Minister of Development and the Environment
- Incumbent
- Assumed office 17 July 2019

Personal details
- Born: 1961 (age 64–65) León, Spain
- Party: People's Party
- Alma mater: University of León
- Occupation: Politician Judge Jurist

= Juan Carlos Suárez-Quiñones =

Spanish politician (born 1961)

Juan Carlos Suárez-Quiñones (born 1961) is a Spanish politician, jurist and judge.
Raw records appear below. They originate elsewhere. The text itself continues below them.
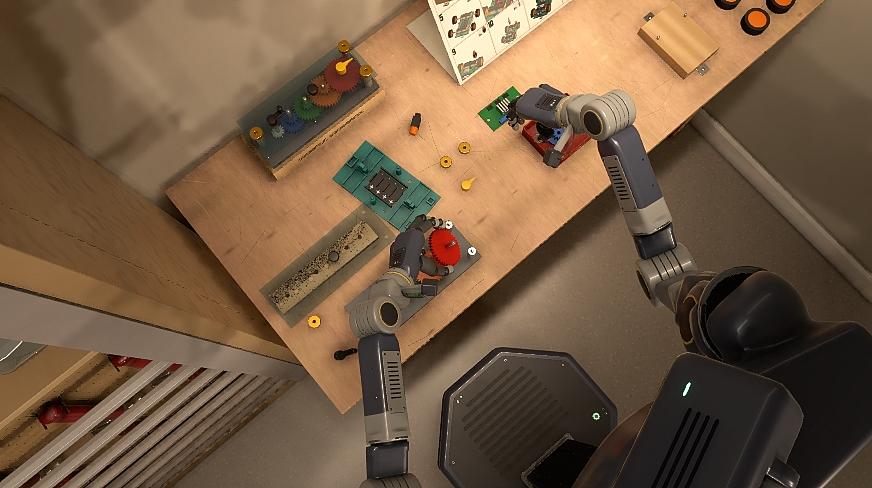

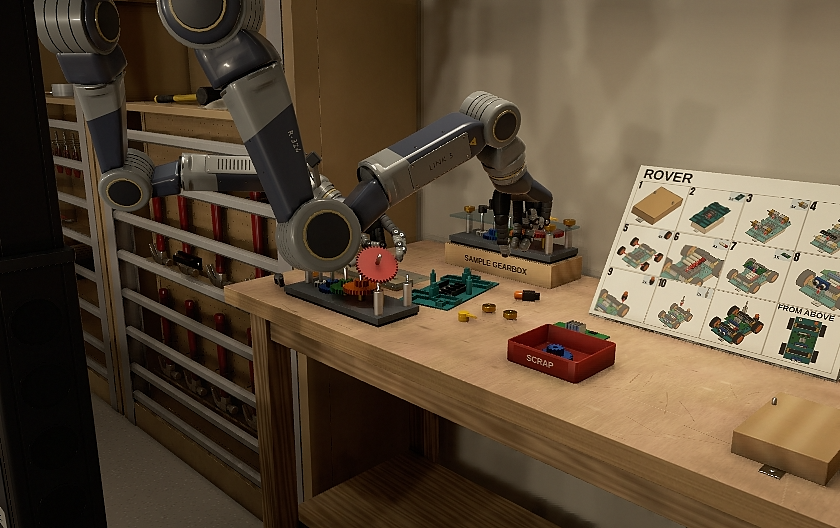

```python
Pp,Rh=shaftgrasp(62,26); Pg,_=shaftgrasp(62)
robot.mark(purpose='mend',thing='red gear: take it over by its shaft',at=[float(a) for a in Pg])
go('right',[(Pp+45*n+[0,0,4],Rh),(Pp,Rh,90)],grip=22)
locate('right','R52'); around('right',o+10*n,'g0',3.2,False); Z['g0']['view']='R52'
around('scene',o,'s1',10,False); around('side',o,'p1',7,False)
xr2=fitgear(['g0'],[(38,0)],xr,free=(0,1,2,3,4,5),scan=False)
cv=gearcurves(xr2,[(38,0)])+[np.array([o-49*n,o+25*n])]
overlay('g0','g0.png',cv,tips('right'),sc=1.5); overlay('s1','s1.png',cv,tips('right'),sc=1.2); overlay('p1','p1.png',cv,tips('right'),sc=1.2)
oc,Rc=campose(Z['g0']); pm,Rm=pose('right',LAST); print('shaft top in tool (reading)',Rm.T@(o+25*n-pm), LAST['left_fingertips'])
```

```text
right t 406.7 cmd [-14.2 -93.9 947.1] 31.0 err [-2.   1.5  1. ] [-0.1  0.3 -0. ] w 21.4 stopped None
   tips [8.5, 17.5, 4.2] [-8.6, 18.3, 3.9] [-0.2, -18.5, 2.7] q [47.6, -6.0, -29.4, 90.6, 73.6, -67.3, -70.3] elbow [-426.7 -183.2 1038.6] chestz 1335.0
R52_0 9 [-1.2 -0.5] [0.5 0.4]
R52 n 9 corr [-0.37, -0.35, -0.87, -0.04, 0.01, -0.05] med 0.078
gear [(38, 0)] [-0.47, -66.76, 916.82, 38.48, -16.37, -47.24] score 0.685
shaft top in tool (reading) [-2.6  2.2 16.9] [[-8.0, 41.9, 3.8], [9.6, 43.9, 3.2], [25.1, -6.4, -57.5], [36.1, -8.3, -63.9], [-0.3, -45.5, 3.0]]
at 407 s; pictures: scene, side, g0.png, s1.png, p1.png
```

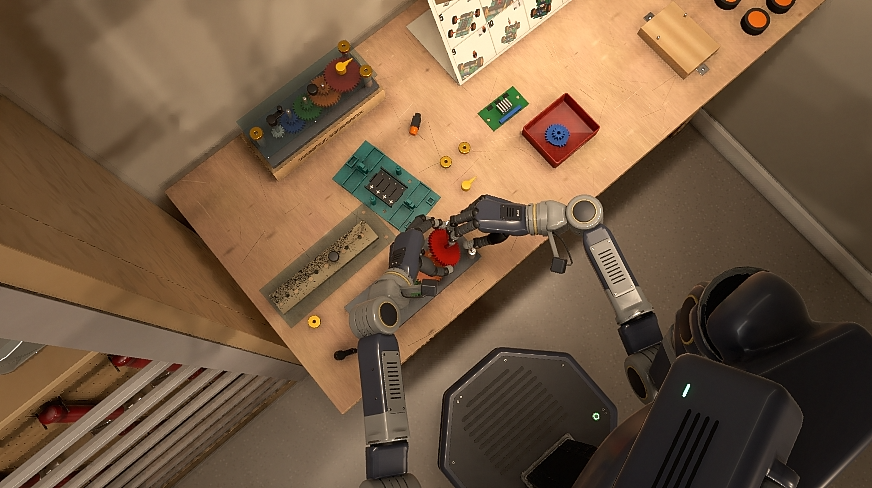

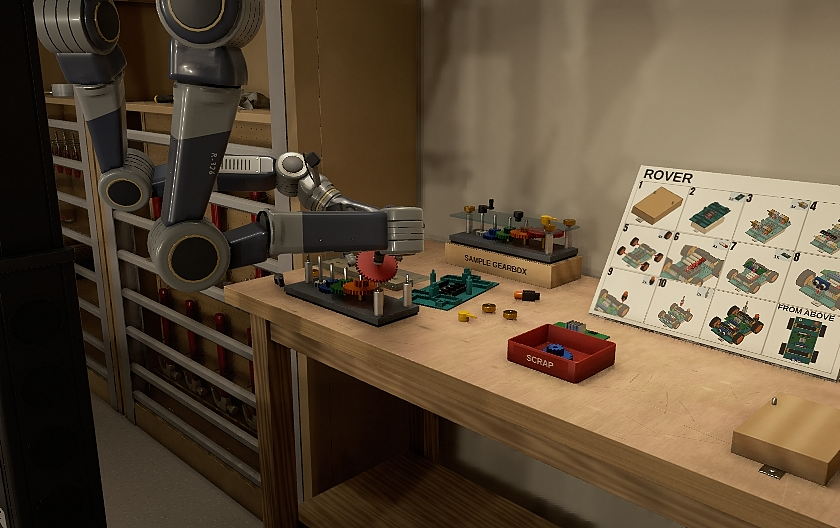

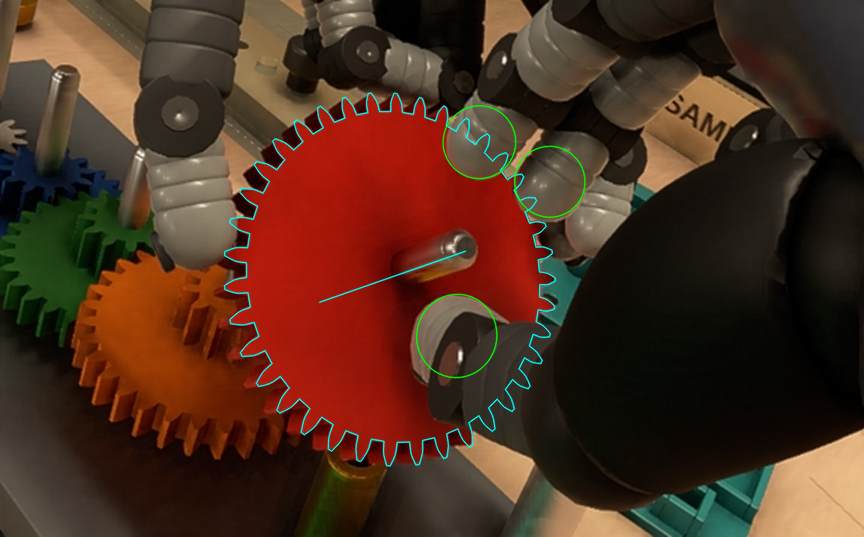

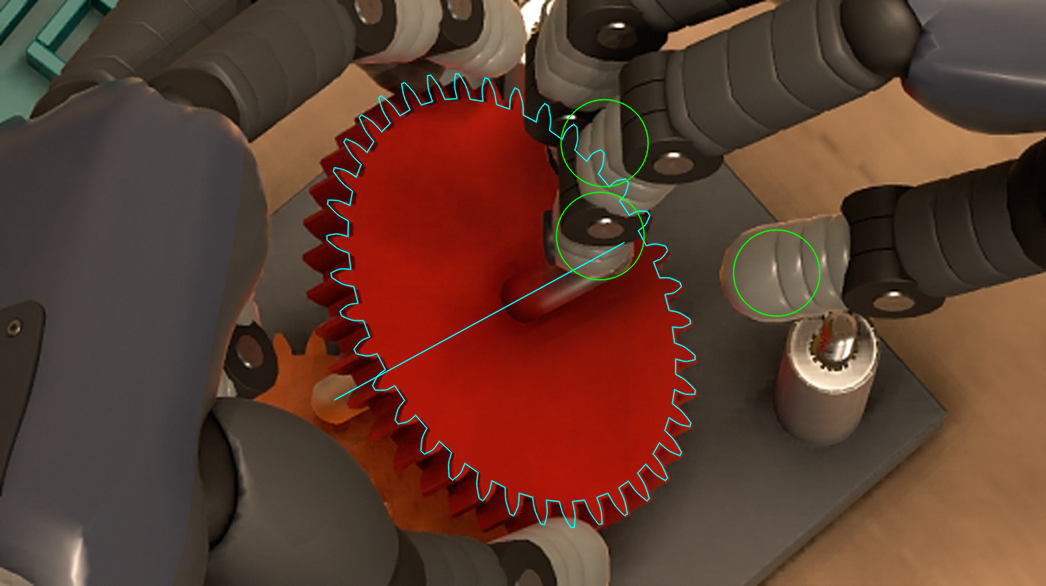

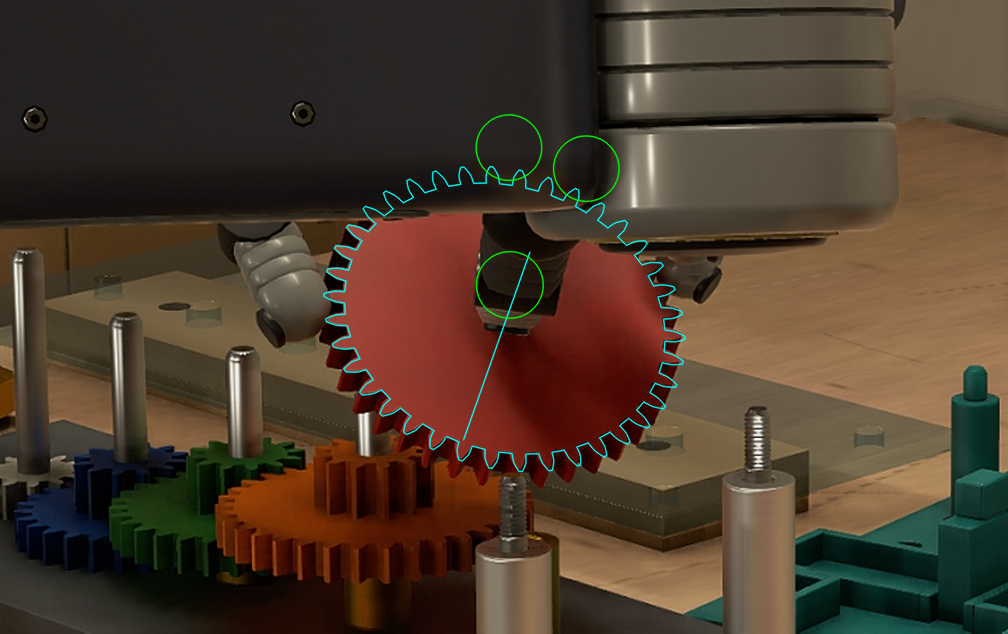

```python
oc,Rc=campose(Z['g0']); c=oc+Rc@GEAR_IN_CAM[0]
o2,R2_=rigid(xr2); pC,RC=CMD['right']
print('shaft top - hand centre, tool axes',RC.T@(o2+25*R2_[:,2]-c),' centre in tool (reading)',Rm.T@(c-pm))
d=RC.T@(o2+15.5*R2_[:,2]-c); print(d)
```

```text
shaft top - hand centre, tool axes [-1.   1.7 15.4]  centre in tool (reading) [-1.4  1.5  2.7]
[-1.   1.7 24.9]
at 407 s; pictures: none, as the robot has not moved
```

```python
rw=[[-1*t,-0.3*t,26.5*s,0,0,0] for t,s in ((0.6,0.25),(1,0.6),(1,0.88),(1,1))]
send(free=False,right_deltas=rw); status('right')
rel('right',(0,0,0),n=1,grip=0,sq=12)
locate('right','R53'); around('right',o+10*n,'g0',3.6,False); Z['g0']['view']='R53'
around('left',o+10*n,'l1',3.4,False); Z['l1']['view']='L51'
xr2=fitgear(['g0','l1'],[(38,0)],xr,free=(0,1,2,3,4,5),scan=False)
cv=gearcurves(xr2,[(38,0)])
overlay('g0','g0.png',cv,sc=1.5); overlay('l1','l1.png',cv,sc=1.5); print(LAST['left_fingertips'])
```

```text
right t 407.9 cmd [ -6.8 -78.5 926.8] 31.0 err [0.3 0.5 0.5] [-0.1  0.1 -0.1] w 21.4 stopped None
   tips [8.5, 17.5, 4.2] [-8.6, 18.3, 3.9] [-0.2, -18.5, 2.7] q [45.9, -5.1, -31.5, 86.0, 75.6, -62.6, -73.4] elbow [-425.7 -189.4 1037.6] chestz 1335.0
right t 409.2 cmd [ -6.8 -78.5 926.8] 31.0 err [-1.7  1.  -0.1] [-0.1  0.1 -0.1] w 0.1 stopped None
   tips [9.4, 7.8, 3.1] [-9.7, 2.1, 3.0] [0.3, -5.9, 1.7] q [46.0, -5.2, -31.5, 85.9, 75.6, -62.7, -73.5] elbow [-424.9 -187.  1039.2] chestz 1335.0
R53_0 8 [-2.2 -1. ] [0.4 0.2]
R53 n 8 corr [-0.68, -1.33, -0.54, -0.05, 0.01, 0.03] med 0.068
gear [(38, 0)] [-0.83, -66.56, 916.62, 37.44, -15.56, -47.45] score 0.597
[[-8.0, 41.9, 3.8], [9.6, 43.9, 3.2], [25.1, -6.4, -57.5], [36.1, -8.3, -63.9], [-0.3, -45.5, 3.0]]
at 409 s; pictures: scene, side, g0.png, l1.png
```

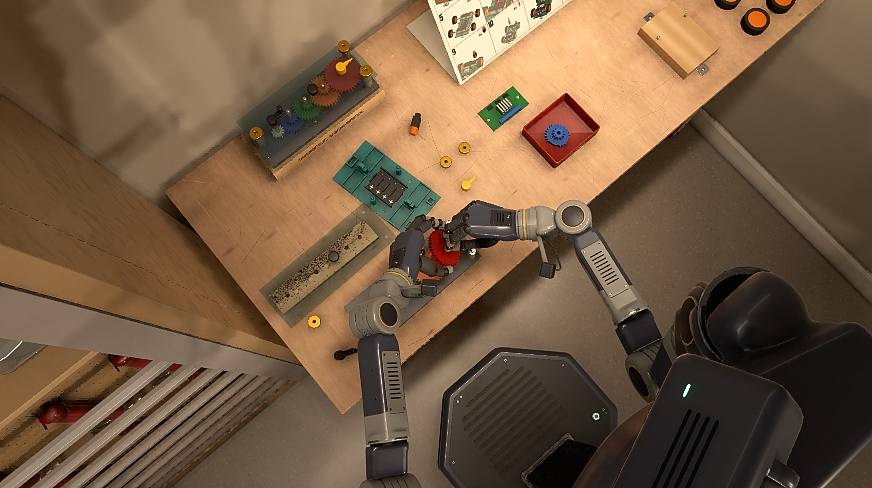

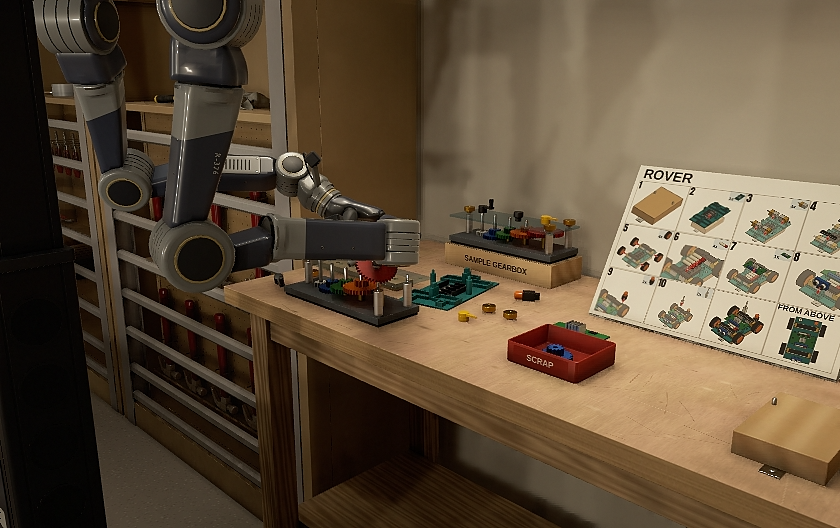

Juan Carlos is the current minister of development and the environment of Cortes of Castile and León, in office from 17 July 2019.

== Career ==
Juan Carlos member of the judicial career by opposition overcome in 1987. He was promoted to magistrate in 1990. Juan Carlos elected judge dean of the courts of the judicial party of león from December 2002 to February 2012. Juan Carlos was appointed deputy representative of the government in león in 2012.

In the 2022 elections to the Castile and León Courts, he headed the list of the People's Party in the province of León.

==Personal life==
Juan Carlos was born in León, Spain. Juan Carlos has been a member of various commissions and reflection groups of the ministry of justice. Juan Carlos was honored in 1999 by the decree mayor of the león at the police academy. Juan Carlos was studied at University of León.